Rangga hanya tersenyum saja mendengar pertanyaan salah satu dari gadis kembar itu. Memang diakui dalam hati, tidak mudah membedakan kedua gadis ini jika mengenakan pakaian yang potongan dan warnanya sama. Wajah mereka begitu serupa, hampir tak ada bedanya. Hanya warna baju yang dikenakan saja yang membedakan.
Kedua gadis itu masih keheranan, karena Rangga bisa mengetahui tentang diri mereka. Padahal mereka tidak pernah saling berjumpa sebelum ini. Dan memang diakui, kalau nama Pendekar Rajawali Sakti sering didengar. Tapi baru kali ini mereka bisa berjumpa.
"Rasanya tidak ada lagi di jagat raya ini ada dua gadis kembar berkepandaian tinggi yang begitu serupa, dan hampir tak ada bedanya," kata Rangga diiringi senyuman menghias dibibir. "Kalau penilaianku tidak salah, benarkah dugaanku itu...?"
"Benar, kami memang dijuluki Dewi Kembar dari Utara," sahut Randita membenarkan dugaan Rangga.

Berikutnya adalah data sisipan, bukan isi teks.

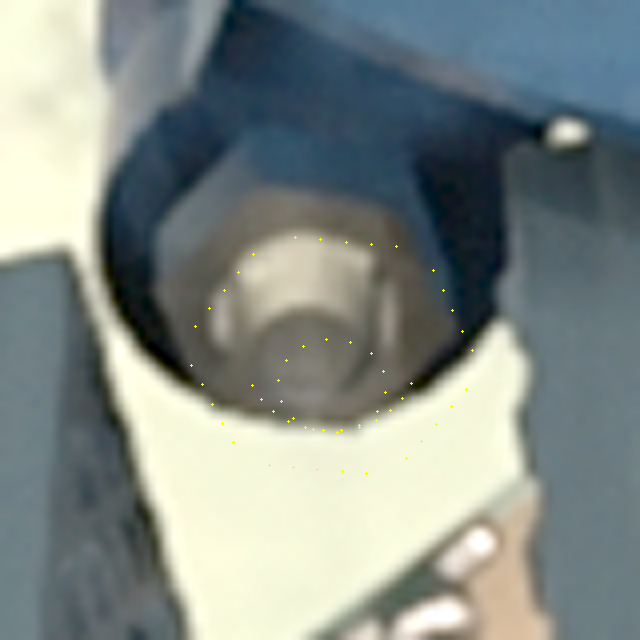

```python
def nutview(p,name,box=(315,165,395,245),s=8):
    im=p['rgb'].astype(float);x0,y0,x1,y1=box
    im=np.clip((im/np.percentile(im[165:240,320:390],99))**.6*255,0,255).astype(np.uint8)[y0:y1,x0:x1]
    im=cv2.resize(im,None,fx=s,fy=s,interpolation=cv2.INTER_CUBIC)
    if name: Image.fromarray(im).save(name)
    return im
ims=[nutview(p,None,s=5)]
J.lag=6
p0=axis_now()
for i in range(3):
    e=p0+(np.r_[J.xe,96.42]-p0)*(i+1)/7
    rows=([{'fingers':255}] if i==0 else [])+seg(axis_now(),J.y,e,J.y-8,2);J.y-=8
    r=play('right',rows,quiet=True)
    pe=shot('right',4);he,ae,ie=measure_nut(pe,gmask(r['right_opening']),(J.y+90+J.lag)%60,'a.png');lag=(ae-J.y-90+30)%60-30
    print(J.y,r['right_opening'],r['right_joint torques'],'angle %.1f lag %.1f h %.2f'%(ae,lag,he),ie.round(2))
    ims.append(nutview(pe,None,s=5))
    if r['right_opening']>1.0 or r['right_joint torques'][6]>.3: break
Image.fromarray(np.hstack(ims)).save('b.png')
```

"Ah.... Beruntung sekali bisa bertemu dengan kalian di sini," desah Rangga.
"Kau sengaja datang ke sini mencari kami...?" tanya Randita mulai diliputi kecurigaan.

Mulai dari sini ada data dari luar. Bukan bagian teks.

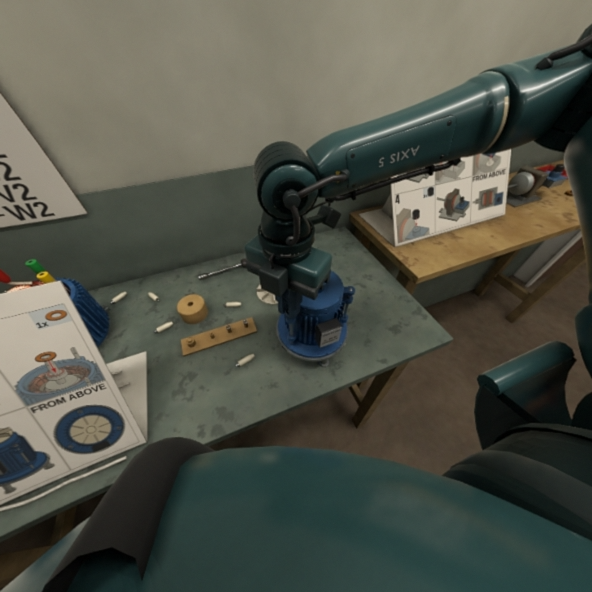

"Ya," sahut Rangga singkat
"Untuk apa mencari kami?" sambung Randini bertanya.
"Rasanya tempat ini kurang cocok untuk berbicara. Sebaiknya, kita cari tempat yang lebih nyaman," kata Rangga tanpa menjawab pertanyaan kedua gadis itu.

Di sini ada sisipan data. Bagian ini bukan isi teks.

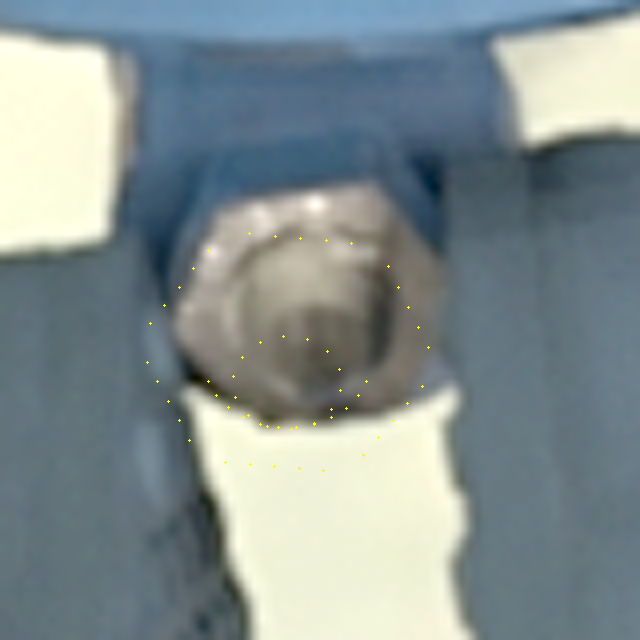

Rangga langsung saja mengayunkan kakinya meninggalkan tempat yang sudah hancur porak-poranda ini. Sementara, si Dewi Kembar dari Utara saling berpandangan. Sebentar kemudian, mereka menatap punggung Rangga yang terus saja melangkah pergi tanpa menoleh lagi. Kedua gadis kembar itu kemudian mengayunkan kaki mengikuti Pendekar Rajawali Sakti, setelah saling melemparkan pandangan sebentar.
"Aku memang sengaja datang ke Gunung Lawu ini untuk mencari kalian berdua...," jelas Rangga, memulai.
Pendekar Rajawali Sakti duduk bersandar di bawah pohon. Sedangkan Randita dan Randini duduk berdampingan sekitar setengah tombak di depan pemuda berbaju rompi putih ini. Mereka terdiam saja, memandangi wajah tampan di depannya.
"Kenapa kau mencari kami?" tanya Randita.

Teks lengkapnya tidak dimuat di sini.